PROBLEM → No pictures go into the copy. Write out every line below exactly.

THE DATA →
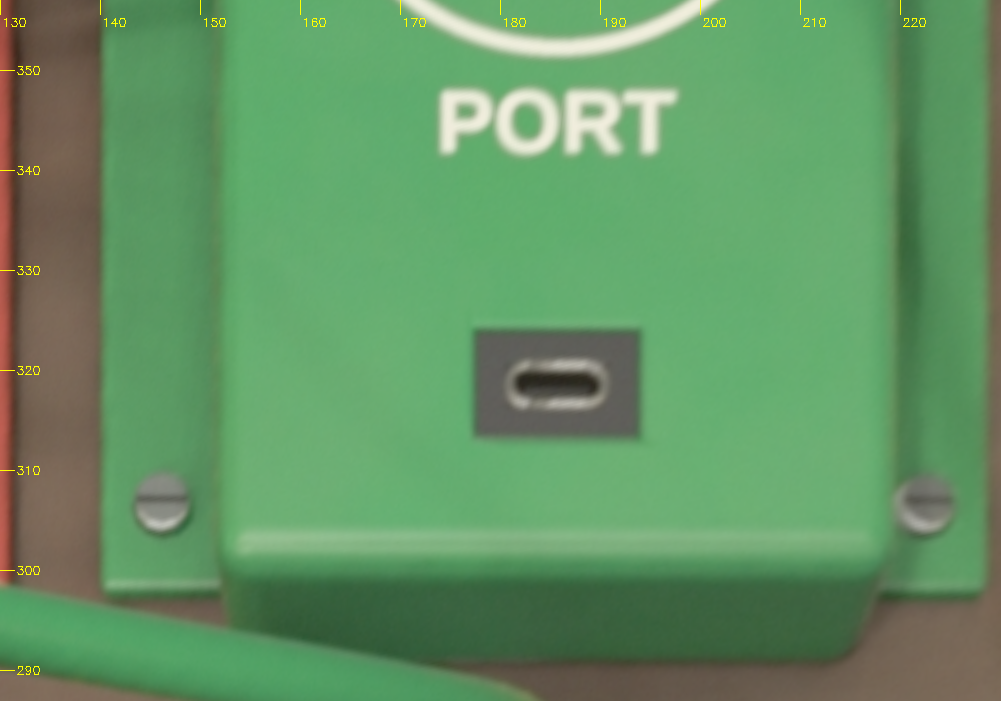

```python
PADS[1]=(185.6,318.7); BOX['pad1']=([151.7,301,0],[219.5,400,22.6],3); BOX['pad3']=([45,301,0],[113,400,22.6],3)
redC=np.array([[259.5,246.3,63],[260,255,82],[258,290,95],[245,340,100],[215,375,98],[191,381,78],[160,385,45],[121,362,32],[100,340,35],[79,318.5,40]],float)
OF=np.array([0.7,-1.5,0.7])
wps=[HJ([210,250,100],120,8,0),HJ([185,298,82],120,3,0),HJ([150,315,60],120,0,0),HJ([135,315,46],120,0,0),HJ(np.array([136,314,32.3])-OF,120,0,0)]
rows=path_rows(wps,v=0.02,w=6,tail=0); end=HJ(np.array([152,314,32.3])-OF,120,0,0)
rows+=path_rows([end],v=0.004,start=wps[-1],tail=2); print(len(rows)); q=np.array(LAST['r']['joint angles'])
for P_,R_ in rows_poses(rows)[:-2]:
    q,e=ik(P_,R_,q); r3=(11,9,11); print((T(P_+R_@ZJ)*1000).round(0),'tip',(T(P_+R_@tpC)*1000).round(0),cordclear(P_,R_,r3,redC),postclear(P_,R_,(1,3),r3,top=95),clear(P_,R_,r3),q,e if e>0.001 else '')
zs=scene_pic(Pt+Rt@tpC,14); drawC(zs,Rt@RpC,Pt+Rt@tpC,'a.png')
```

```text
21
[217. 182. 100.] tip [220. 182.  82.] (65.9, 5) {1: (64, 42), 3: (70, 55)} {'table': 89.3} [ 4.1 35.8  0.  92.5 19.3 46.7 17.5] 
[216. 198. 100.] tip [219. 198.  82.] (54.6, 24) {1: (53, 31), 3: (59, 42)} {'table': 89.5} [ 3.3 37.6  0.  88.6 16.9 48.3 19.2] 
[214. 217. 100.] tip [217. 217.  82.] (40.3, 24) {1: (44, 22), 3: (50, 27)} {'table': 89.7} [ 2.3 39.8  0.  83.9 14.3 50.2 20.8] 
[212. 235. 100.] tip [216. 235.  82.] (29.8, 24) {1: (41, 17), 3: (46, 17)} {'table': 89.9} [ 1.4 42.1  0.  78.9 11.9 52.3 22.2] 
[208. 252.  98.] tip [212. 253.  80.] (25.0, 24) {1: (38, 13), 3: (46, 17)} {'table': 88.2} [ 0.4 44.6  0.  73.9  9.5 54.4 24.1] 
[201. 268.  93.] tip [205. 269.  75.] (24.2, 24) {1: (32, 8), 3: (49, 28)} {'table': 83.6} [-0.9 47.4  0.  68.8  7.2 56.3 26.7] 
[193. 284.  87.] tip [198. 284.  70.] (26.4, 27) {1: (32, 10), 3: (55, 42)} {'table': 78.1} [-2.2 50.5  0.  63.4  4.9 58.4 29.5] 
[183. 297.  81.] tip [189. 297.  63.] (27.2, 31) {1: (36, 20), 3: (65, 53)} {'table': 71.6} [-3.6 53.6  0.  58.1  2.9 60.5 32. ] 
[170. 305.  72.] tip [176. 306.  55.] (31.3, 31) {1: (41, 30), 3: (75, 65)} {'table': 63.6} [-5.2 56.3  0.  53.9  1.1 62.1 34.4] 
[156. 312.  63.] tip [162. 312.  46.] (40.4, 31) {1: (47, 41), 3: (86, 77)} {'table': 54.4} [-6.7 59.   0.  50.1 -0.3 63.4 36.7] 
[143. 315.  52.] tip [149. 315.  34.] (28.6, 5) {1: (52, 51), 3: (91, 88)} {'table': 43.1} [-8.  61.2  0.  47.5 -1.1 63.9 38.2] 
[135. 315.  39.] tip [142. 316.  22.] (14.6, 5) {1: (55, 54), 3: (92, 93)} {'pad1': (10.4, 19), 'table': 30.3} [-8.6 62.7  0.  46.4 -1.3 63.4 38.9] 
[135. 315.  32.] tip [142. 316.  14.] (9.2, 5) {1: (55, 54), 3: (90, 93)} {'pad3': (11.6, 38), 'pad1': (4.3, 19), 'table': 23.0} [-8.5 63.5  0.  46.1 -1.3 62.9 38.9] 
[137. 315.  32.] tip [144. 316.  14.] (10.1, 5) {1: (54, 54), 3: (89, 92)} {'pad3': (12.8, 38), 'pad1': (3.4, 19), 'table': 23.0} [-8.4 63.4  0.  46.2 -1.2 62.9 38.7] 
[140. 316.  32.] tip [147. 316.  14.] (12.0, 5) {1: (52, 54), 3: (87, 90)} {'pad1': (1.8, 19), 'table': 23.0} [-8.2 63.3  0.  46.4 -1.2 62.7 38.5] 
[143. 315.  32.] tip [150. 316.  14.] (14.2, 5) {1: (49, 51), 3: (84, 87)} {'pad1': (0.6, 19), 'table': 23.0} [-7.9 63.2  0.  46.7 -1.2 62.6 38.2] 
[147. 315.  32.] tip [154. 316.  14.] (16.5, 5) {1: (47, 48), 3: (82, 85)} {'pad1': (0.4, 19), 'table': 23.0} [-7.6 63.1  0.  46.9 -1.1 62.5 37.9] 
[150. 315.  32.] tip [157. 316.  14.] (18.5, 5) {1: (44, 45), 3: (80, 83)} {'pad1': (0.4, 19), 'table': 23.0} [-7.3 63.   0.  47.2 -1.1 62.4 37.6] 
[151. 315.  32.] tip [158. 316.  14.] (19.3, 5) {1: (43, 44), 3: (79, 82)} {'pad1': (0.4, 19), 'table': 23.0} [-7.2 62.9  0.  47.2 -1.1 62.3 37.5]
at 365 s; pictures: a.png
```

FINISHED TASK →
```python
PADS[1]=(185.6,318.7); BOX['pad1']=([151.7,301,0],[219.5,400,22.6],3); BOX['pad3']=([45,301,0],[113,400,22.6],3)
redC=np.array([[259.5,246.3,63],[260,255,82],[258,290,95],[245,340,100],[215,375,98],[191,381,78],[160,385,45],[121,362,32],[100,340,35],[79,318.5,40]],float)
OF=np.array([0.7,-1.5,0.7])
wps=[HJ([210,250,100],120,8,0),HJ([185,298,82],120,3,0),HJ([150,315,60],120,0,0),HJ([135,315,46],120,0,0),HJ(np.array([136,314,32.3])-OF,120,0,0)]
rows=path_rows(wps,v=0.02,w=6,tail=0); end=HJ(np.array([152,314,32.3])-OF,120,0,0)
rows+=path_rows([end],v=0.004,start=wps[-1],tail=2); print(len(rows)); q=np.array(LAST['r']['joint angles'])
for P_,R_ in rows_poses(rows)[:-2]:
    q,e=ik(P_,R_,q); r3=(11,9,11); print((T(P_+R_@ZJ)*1000).round(0),'tip',(T(P_+R_@tpC)*1000).round(0),cordclear(P_,R_,r3,redC),postclear(P_,R_,(1,3),r3,top=95),clear(P_,R_,r3),q,e if e>0.001 else '')
zs=scene_pic(Pt+Rt@tpC,14); drawC(zs,Rt@RpC,Pt+Rt@tpC,'a.png')
```

```text
21
[217. 182. 100.] tip [220. 182.  82.] (65.9, 5) {1: (64, 42), 3: (70, 55)} {'table': 89.3} [ 4.1 35.8  0.  92.5 19.3 46.7 17.5] 
[216. 198. 100.] tip [219. 198.  82.] (54.6, 24) {1: (53, 31), 3: (59, 42)} {'table': 89.5} [ 3.3 37.6  0.  88.6 16.9 48.3 19.2] 
[214. 217. 100.] tip [217. 217.  82.] (40.3, 24) {1: (44, 22), 3: (50, 27)} {'table': 89.7} [ 2.3 39.8  0.  83.9 14.3 50.2 20.8] 
[212. 235. 100.] tip [216. 235.  82.] (29.8, 24) {1: (41, 17), 3: (46, 17)} {'table': 89.9} [ 1.4 42.1  0.  78.9 11.9 52.3 22.2] 
[208. 252.  98.] tip [212. 253.  80.] (25.0, 24) {1: (38, 13), 3: (46, 17)} {'table': 88.2} [ 0.4 44.6  0.  73.9  9.5 54.4 24.1] 
[201. 268.  93.] tip [205. 269.  75.] (24.2, 24) {1: (32, 8), 3: (49, 28)} {'table': 83.6} [-0.9 47.4  0.  68.8  7.2 56.3 26.7] 
[193. 284.  87.] tip [198. 284.  70.] (26.4, 27) {1: (32, 10), 3: (55, 42)} {'table': 78.1} [-2.2 50.5  0.  63.4  4.9 58.4 29.5] 
[183. 297.  81.] tip [189. 297.  63.] (27.2, 31) {1: (36, 20), 3: (65, 53)} {'table': 71.6} [-3.6 53.6  0.  58.1  2.9 60.5 32. ] 
[170. 305.  72.] tip [176. 306.  55.] (31.3, 31) {1: (41, 30), 3: (75, 65)} {'table': 63.6} [-5.2 56.3  0.  53.9  1.1 62.1 34.4] 
[156. 312.  63.] tip [162. 312.  46.] (40.4, 31) {1: (47, 41), 3: (86, 77)} {'table': 54.4} [-6.7 59.   0.  50.1 -0.3 63.4 36.7] 
[143. 315.  52.] tip [149. 315.  34.] (28.6, 5) {1: (52, 51), 3: (91, 88)} {'table': 43.1} [-8.  61.2  0.  47.5 -1.1 63.9 38.2] 
[135. 315.  39.] tip [142. 316.  22.] (14.6, 5) {1: (55, 54), 3: (92, 93)} {'pad1': (10.4, 19), 'table': 30.3} [-8.6 62.7  0.  46.4 -1.3 63.4 38.9] 
[135. 315.  32.] tip [142. 316.  14.] (9.2, 5) {1: (55, 54), 3: (90, 93)} {'pad3': (11.6, 38), 'pad1': (4.3, 19), 'table': 23.0} [-8.5 63.5  0.  46.1 -1.3 62.9 38.9] 
[137. 315.  32.] tip [144. 316.  14.] (10.1, 5) {1: (54, 54), 3: (89, 92)} {'pad3': (12.8, 38), 'pad1': (3.4, 19), 'table': 23.0} [-8.4 63.4  0.  46.2 -1.2 62.9 38.7] 
[140. 316.  32.] tip [147. 316.  14.] (12.0, 5) {1: (52, 54), 3: (87, 90)} {'pad1': (1.8, 19), 'table': 23.0} [-8.2 63.3  0.  46.4 -1.2 62.7 38.5] 
[143. 315.  32.] tip [150. 316.  14.] (14.2, 5) {1: (49, 51), 3: (84, 87)} {'pad1': (0.6, 19), 'table': 23.0} [-7.9 63.2  0.  46.7 -1.2 62.6 38.2] 
[147. 315.  32.] tip [154. 316.  14.] (16.5, 5) {1: (47, 48), 3: (82, 85)} {'pad1': (0.4, 19), 'table': 23.0} [-7.6 63.1  0.  46.9 -1.1 62.5 37.9] 
[150. 315.  32.] tip [157. 316.  14.] (18.5, 5) {1: (44, 45), 3: (80, 83)} {'pad1': (0.4, 19), 'table': 23.0} [-7.3 63.   0.  47.2 -1.1 62.4 37.6] 
[151. 315.  32.] tip [158. 316.  14.] (19.3, 5) {1: (43, 44), 3: (79, 82)} {'pad1': (0.4, 19), 'table': 23.0} [-7.2 62.9  0.  47.2 -1.1 62.3 37.5]
at 365 s; pictures: a.png
```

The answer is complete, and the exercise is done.